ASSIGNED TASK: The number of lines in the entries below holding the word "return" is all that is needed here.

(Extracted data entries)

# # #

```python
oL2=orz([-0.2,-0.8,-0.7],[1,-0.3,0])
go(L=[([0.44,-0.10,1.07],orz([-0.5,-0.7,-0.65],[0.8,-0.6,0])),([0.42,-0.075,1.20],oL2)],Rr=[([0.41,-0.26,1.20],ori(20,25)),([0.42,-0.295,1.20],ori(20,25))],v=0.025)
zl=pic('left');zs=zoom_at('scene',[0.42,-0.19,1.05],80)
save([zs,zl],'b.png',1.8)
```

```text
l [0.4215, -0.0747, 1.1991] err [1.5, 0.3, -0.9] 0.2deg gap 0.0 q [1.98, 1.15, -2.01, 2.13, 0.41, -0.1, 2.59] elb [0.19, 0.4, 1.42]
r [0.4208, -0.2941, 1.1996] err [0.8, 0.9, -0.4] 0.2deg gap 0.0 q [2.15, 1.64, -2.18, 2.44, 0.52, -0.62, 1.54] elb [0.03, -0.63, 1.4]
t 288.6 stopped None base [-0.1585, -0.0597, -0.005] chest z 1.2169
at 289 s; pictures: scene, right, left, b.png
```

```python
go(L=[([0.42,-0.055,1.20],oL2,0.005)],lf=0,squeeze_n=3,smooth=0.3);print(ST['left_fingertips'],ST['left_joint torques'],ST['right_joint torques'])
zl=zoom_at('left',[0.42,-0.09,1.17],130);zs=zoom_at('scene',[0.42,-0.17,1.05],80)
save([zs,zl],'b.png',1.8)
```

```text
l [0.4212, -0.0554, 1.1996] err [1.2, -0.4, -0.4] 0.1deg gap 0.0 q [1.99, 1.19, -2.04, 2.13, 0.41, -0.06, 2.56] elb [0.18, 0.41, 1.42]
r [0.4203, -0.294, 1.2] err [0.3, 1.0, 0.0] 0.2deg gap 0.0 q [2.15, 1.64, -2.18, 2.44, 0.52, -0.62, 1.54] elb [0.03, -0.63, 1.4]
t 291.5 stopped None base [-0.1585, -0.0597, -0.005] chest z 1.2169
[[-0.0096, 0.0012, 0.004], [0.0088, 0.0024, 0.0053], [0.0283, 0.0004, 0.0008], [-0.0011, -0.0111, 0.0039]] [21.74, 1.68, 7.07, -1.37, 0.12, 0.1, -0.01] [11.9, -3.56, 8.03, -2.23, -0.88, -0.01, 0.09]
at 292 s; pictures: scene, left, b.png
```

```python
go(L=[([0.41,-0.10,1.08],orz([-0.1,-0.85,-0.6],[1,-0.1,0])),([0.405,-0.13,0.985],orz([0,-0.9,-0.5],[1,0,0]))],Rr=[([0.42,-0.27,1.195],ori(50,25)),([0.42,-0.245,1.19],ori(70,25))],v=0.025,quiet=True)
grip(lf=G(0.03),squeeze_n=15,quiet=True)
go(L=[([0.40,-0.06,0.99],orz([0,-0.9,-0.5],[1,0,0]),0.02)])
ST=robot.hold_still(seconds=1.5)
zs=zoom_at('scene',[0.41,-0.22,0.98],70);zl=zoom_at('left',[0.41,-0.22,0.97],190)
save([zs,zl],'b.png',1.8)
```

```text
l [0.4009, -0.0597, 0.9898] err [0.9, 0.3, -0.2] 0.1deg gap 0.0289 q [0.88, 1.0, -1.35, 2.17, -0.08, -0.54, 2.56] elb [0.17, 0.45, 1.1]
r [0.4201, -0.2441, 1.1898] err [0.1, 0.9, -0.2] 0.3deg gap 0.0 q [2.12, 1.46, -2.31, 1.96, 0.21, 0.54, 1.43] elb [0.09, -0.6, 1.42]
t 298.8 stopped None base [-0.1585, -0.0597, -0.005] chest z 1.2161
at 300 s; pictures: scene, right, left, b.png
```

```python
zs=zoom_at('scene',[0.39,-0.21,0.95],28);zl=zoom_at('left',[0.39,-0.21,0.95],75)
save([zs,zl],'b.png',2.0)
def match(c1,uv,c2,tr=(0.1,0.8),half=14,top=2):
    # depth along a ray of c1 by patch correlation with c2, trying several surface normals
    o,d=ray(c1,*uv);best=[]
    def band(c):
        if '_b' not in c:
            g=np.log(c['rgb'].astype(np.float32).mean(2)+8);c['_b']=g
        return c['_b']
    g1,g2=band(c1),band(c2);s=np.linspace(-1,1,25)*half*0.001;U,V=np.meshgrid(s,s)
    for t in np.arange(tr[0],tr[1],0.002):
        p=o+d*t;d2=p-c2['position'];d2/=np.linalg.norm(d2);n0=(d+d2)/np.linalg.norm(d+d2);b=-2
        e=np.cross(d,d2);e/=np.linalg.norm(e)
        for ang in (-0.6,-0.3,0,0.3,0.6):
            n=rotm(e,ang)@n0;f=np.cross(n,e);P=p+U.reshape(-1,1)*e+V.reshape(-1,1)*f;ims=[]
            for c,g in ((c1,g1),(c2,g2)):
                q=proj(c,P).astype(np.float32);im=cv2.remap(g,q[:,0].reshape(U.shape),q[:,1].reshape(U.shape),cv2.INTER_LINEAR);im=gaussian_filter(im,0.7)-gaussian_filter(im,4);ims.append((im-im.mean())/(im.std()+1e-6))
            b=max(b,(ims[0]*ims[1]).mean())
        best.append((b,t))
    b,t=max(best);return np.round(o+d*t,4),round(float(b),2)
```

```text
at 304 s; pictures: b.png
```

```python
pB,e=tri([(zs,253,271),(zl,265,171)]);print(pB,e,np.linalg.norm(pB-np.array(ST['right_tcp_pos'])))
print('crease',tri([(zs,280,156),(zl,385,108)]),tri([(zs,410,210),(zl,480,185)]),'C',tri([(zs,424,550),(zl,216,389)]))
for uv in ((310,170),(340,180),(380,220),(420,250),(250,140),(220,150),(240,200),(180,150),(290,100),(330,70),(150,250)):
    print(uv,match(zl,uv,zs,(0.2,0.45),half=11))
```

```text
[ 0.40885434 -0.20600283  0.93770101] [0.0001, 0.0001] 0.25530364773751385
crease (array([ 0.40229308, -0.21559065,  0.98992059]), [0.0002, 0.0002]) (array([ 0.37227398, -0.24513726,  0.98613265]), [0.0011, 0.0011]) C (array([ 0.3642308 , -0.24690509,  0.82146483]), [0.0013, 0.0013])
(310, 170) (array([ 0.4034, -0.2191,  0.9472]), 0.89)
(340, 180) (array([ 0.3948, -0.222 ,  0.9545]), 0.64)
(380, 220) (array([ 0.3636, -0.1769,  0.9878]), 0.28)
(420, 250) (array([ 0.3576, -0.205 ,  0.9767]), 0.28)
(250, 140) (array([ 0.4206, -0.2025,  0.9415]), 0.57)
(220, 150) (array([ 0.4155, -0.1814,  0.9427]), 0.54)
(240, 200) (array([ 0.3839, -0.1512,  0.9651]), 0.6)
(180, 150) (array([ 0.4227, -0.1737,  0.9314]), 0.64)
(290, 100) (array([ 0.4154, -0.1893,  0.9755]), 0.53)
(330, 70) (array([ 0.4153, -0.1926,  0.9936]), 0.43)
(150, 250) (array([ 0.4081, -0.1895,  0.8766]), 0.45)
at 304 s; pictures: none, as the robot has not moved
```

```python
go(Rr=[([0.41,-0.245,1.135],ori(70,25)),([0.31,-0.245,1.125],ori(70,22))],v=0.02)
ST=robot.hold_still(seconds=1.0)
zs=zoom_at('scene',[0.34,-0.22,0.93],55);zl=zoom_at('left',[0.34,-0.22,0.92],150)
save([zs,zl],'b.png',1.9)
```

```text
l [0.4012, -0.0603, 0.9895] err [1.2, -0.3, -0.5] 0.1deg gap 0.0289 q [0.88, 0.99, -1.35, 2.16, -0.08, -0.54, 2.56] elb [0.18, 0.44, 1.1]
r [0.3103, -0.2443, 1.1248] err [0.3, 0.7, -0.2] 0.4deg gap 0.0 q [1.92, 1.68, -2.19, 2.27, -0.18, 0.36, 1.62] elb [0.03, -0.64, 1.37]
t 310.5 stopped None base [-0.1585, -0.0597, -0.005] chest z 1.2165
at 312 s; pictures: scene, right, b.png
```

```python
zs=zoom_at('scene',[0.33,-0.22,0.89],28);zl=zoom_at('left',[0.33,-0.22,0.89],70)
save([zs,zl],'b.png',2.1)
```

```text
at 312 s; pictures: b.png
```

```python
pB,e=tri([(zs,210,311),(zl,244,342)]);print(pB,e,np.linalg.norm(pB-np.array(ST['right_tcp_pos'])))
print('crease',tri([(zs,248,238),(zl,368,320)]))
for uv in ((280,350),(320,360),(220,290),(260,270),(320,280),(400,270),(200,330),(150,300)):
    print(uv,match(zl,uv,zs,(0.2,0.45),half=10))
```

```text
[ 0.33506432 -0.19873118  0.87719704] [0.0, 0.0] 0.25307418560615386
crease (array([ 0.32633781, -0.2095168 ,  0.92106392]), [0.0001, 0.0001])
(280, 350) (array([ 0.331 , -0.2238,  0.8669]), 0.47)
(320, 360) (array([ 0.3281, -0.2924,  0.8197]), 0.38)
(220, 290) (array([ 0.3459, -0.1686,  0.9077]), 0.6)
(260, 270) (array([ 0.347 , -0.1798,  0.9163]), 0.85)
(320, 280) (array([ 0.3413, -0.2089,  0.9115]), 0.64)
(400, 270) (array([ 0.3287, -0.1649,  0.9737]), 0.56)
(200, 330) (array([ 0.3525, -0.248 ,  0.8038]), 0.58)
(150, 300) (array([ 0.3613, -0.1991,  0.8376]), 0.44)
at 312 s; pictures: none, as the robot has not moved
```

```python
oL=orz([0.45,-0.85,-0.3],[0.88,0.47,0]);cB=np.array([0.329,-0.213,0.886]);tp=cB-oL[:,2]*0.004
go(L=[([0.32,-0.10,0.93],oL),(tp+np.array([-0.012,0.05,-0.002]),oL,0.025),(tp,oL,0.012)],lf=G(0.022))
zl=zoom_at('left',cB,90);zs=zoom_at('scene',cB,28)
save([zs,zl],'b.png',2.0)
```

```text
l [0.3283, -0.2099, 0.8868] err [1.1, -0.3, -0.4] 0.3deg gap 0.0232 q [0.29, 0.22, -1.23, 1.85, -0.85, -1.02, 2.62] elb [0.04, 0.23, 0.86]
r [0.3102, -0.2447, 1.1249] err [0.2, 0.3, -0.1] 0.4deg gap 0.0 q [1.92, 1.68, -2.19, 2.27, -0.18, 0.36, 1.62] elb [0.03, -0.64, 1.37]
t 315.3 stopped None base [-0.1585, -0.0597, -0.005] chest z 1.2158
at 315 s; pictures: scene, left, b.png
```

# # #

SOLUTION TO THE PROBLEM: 2